Guidelines for employees

Make your case requesting flexible working with care

  • Consider your business case for asking to work flexibly. How will it benefit both the business and you? You can only make one request in any twelve month period, so give your application your best shot.
  • Be realistic and open-minded. Think about the impact your request would have on the rest of the team. If this is what you want how would others need to adjust? Think through possible solutions to potential issues. Talk to other members of the team as you develop your plans. It can be easier to be flexible in some disciplines and sectors than others.
  • As with any change your new arrangement could first be introduced on a trial basis and reviewed.
  • If you could work more flexibly you may not need to reduce your hours. A small adjustment may make a big difference to you.
  • Part-time jobs are not widely advertised so you may need to start a role full-time and then negotiate. It seems to be hard at present to move from one part-time job to another.

Own your lifestyle

  • You are the person best placed to influence and change your lifestyle. If you don’t ask, you won’t get. Individuals sometimes think the bar is higher than it is so they don’t try. It’s better to ask before you reach breaking point.
  • Flexible working is still evolving and needs pioneers. However it does not suit everyone. You need the right temperament to work flexibly.
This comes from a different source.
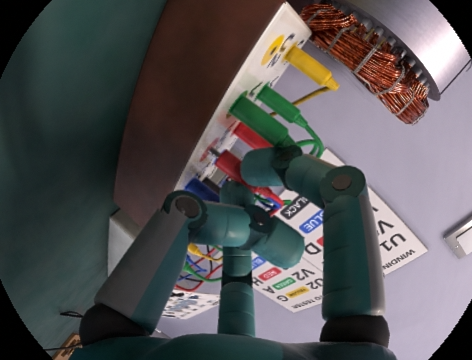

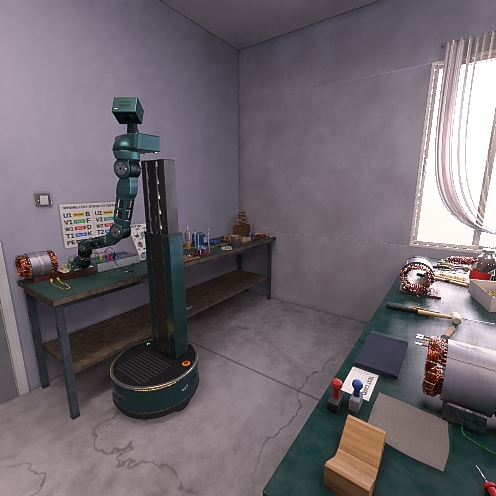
It can be particularly hard to change from full-time to part-time.
  • Working part-time may slow your career progression, but that is your choice.
  • If you are working hours that suit you, you will give more of yourself rather than merely transacting the job.
  • Some non-work activities are about enrichment and can help make you a fully rounded fulfilled individual.
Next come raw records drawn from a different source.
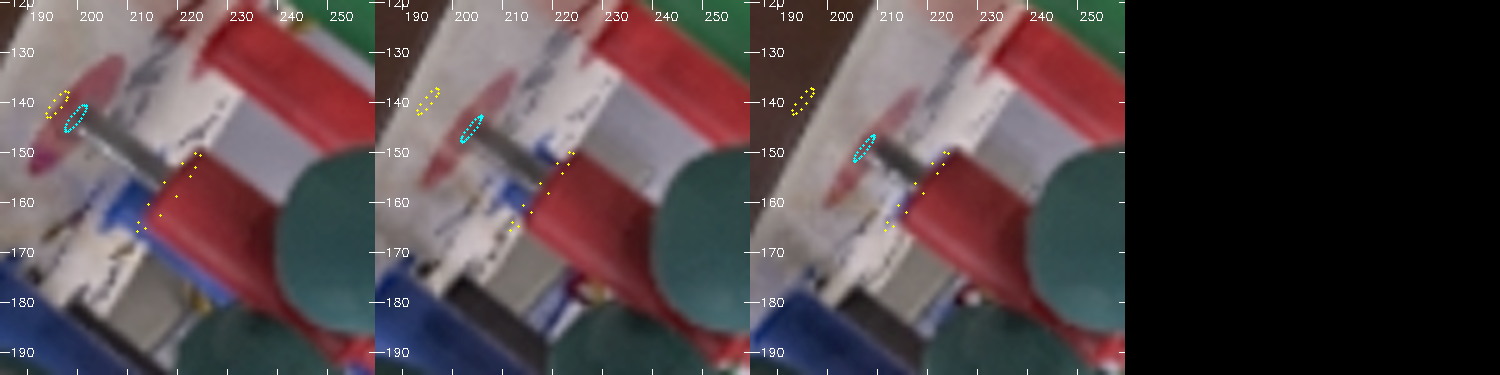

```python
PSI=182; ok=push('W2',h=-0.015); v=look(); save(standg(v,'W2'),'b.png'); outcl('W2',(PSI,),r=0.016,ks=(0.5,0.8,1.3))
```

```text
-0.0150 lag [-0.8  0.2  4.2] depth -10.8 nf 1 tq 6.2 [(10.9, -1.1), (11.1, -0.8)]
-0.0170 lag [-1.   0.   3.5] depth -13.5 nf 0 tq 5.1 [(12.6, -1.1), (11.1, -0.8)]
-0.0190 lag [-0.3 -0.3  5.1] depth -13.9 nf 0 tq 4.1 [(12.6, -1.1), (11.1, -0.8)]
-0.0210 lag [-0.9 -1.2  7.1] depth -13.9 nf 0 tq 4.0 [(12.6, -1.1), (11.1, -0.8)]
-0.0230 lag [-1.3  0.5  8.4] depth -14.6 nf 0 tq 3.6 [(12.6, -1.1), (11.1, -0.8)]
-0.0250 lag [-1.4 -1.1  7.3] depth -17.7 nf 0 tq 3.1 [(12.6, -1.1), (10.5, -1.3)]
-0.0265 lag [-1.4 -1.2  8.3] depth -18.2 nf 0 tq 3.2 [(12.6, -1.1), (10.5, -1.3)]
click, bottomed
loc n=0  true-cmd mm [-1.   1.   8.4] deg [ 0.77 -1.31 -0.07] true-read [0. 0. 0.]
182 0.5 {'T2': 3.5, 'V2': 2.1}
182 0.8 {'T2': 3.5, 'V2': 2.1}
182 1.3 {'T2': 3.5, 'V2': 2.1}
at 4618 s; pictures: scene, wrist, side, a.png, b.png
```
Communicate your arrangements

  • Consider who needs to know about your arrangements (e.g. your team, the broader business, clients) and with your line manager develop a communication plan.
  • Communicate positively and confidently about your working arrangements. Realise you will be seen as a role model.
  • Make sure you have effective relationships with work colleagues and clients. Let them know when you are and are not available and how they should contact you, or who else they should contact, in an emergency.
  • If working remotely, consciously work at keeping in touch. Call your manager and team from time to time just to help keep the team feeling.
  • Remember clients and work colleagues may be working flexibly as well.

Manage your availability

  • Do some scenario planning around situations that might arise at work or at home and how you will handle them. Put contingency plans in place.
  • Be aware of the danger of being always available and not able to switch off. Manage expectations and develop an approach that works for you, your employer, your colleagues and your clients.
  • Use the answer phone and out of office messages. Be clear about when you will be dealing with emails. Sending emails at unsocial hours may or may not work in your situation. Include your hours of work in your email sign off.
  • If working from home, create your own space to work from.
  • Consider the impact what you do will have on others.

Be positive but realistic

  • Try not to feel defensive or apologetic about your working arrangements but do realise you will be seen as an example of flexible working.
  • Let others have access to your diary. Be open about attending the school play, volunteering, etc.
  • If you feel guilty when working from home, try to work out why and address it. If you feel guilty when leaving work earlier than others, realise you may be creating your own guilt.
  • Be aware of the danger of over-compensating for the privilege you have been given. The arrangement is meant to be a win:win.
  • Don’t pretend flexible working is perfect. Be human about it and be a realistic role model.